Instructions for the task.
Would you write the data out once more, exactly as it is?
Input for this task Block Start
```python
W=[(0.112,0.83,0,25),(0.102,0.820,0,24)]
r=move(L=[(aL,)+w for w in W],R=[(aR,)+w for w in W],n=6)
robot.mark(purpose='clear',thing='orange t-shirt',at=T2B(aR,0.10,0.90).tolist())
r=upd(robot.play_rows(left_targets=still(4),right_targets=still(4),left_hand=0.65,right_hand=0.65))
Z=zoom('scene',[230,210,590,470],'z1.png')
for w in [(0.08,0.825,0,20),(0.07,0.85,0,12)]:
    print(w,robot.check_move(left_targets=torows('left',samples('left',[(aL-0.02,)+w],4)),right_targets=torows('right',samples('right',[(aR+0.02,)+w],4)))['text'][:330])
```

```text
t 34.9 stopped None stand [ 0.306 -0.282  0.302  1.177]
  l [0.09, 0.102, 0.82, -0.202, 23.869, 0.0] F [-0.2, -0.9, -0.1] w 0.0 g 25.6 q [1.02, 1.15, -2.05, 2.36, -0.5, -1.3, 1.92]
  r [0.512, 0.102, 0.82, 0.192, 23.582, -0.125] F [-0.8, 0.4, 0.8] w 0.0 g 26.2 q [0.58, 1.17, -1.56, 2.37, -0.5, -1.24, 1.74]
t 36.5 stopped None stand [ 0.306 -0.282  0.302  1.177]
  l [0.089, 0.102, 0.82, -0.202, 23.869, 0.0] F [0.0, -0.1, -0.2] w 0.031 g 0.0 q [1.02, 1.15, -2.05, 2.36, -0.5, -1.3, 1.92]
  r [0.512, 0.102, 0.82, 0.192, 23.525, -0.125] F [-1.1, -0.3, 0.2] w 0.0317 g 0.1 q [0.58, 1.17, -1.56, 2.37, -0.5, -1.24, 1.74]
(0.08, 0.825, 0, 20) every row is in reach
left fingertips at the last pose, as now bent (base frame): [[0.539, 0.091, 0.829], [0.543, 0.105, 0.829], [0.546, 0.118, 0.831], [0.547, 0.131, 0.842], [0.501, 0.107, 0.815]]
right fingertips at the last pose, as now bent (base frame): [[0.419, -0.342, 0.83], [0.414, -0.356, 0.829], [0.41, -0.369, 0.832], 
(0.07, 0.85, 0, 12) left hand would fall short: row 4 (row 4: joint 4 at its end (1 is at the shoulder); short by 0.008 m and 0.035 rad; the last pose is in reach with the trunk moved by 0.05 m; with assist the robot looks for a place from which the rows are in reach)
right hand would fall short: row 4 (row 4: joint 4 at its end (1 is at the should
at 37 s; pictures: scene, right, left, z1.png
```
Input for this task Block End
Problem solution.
```python
W=[(0.112,0.83,0,25),(0.102,0.820,0,24)]
r=move(L=[(aL,)+w for w in W],R=[(aR,)+w for w in W],n=6)
robot.mark(purpose='clear',thing='orange t-shirt',at=T2B(aR,0.10,0.90).tolist())
r=upd(robot.play_rows(left_targets=still(4),right_targets=still(4),left_hand=0.65,right_hand=0.65))
Z=zoom('scene',[230,210,590,470],'z1.png')
for w in [(0.08,0.825,0,20),(0.07,0.85,0,12)]:
    print(w,robot.check_move(left_targets=torows('left',samples('left',[(aL-0.02,)+w],4)),right_targets=torows('right',samples('right',[(aR+0.02,)+w],4)))['text'][:330])
```

```text
t 34.9 stopped None stand [ 0.306 -0.282  0.302  1.177]
  l [0.09, 0.102, 0.82, -0.202, 23.869, 0.0] F [-0.2, -0.9, -0.1] w 0.0 g 25.6 q [1.02, 1.15, -2.05, 2.36, -0.5, -1.3, 1.92]
  r [0.512, 0.102, 0.82, 0.192, 23.582, -0.125] F [-0.8, 0.4, 0.8] w 0.0 g 26.2 q [0.58, 1.17, -1.56, 2.37, -0.5, -1.24, 1.74]
t 36.5 stopped None stand [ 0.306 -0.282  0.302  1.177]
  l [0.089, 0.102, 0.82, -0.202, 23.869, 0.0] F [0.0, -0.1, -0.2] w 0.031 g 0.0 q [1.02, 1.15, -2.05, 2.36, -0.5, -1.3, 1.92]
  r [0.512, 0.102, 0.82, 0.192, 23.525, -0.125] F [-1.1, -0.3, 0.2] w 0.0317 g 0.1 q [0.58, 1.17, -1.56, 2.37, -0.5, -1.24, 1.74]
(0.08, 0.825, 0, 20) every row is in reach
left fingertips at the last pose, as now bent (base frame): [[0.539, 0.091, 0.829], [0.543, 0.105, 0.829], [0.546, 0.118, 0.831], [0.547, 0.131, 0.842], [0.501, 0.107, 0.815]]
right fingertips at the last pose, as now bent (base frame): [[0.419, -0.342, 0.83], [0.414, -0.356, 0.829], [0.41, -0.369, 0.832], 
(0.07, 0.85, 0, 12) left hand would fall short: row 4 (row 4: joint 4 at its end (1 is at the shoulder); short by 0.008 m and 0.035 rad; the last pose is in reach with the trunk moved by 0.05 m; with assist the robot looks for a place from which the rows are in reach)
right hand would fall short: row 4 (row 4: joint 4 at its end (1 is at the should
at 37 s; pictures: scene, right, left, z1.png
```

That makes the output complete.